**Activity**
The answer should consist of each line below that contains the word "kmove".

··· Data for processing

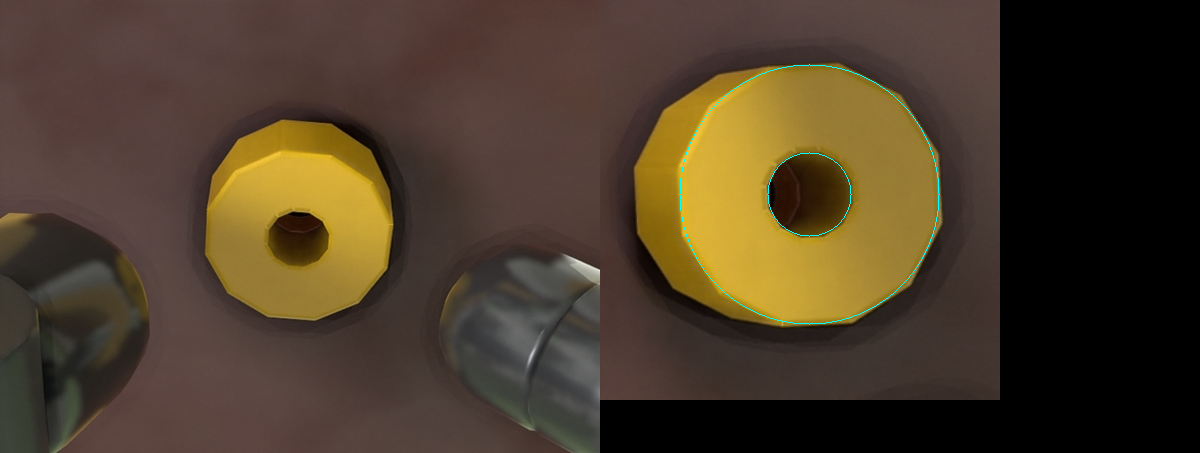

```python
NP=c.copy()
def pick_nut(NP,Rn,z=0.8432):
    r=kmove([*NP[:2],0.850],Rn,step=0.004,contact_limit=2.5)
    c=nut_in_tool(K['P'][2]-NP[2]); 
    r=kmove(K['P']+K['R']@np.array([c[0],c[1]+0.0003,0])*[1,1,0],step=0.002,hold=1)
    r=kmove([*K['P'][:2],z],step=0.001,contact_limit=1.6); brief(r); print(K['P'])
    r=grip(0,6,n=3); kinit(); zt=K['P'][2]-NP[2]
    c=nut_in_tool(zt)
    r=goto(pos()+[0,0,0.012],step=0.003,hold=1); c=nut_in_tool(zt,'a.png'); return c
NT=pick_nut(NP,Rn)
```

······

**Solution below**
    r=kmove([*NP[:2],0.850],Rn,step=0.004,contact_limit=2.5)
    r=kmove(K['P']+K['R']@np.array([c[0],c[1]+0.0003,0])*[1,1,0],step=0.002,hold=1)
    r=kmove([*K['P'][:2],z],step=0.001,contact_limit=1.6); brief(r); print(K['P'])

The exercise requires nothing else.